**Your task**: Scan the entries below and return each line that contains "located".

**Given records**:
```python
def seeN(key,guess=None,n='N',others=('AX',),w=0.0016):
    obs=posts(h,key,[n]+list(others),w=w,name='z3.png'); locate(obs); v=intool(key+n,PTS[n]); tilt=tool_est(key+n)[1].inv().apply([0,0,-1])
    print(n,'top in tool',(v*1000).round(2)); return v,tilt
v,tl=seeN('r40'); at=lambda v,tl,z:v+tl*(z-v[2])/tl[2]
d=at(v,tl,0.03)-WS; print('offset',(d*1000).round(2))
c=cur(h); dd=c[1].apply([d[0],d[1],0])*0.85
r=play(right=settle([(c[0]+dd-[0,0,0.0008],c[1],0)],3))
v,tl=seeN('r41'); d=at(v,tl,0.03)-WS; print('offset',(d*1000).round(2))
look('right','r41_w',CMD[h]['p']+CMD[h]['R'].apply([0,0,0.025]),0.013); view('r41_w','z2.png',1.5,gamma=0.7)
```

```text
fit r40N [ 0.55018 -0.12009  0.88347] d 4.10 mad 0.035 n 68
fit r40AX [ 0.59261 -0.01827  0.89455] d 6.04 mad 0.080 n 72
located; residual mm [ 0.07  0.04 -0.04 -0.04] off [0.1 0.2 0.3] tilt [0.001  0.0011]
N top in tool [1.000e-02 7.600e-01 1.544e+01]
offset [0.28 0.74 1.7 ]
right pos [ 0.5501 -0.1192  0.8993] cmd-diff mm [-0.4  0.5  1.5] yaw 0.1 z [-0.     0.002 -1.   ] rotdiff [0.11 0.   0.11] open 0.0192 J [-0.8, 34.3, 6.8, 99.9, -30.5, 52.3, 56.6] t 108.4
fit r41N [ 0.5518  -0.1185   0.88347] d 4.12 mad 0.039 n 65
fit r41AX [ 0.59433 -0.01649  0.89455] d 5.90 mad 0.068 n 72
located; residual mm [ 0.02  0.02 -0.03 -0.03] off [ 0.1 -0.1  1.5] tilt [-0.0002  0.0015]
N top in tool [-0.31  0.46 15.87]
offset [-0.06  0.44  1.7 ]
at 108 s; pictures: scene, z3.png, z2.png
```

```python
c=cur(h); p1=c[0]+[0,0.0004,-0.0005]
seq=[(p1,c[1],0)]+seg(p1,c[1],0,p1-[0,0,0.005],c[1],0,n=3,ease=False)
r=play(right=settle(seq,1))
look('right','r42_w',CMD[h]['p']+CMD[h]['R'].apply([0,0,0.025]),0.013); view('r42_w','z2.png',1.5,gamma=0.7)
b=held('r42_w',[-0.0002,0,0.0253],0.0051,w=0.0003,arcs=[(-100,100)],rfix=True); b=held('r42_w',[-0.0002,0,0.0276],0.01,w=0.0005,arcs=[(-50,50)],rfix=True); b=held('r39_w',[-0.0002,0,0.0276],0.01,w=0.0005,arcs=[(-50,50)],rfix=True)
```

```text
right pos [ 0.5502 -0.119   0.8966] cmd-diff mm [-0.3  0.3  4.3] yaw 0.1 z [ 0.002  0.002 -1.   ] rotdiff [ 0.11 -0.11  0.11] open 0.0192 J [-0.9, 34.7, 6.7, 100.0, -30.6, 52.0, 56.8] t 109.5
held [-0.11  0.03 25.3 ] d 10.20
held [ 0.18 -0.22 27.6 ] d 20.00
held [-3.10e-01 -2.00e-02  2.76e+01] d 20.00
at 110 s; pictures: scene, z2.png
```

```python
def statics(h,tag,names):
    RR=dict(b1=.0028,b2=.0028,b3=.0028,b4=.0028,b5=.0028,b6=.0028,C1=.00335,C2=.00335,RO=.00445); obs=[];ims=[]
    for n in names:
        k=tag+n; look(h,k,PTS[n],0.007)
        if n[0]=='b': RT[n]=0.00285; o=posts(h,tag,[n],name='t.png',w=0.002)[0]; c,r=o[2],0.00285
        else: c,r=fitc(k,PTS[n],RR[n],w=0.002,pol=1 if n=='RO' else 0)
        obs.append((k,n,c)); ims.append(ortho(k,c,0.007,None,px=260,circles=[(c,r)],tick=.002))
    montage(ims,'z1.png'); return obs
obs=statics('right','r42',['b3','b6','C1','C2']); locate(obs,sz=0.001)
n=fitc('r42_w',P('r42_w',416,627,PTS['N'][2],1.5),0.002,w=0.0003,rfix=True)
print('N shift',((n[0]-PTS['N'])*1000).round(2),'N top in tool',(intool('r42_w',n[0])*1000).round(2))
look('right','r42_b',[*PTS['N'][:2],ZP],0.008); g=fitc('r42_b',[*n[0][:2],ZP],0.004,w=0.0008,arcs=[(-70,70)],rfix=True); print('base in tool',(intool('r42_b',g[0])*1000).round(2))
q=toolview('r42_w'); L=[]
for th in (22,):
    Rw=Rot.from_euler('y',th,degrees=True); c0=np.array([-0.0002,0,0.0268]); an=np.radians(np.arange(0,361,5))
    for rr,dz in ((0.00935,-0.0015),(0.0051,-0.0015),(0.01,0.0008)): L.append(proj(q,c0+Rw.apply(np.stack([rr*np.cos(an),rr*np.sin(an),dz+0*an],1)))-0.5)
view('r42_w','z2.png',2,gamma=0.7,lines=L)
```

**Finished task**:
located; residual mm [ 0.07  0.04 -0.04 -0.04] off [0.1 0.2 0.3] tilt [0.001  0.0011]
located; residual mm [ 0.02  0.02 -0.03 -0.03] off [ 0.1 -0.1  1.5] tilt [-0.0002  0.0015]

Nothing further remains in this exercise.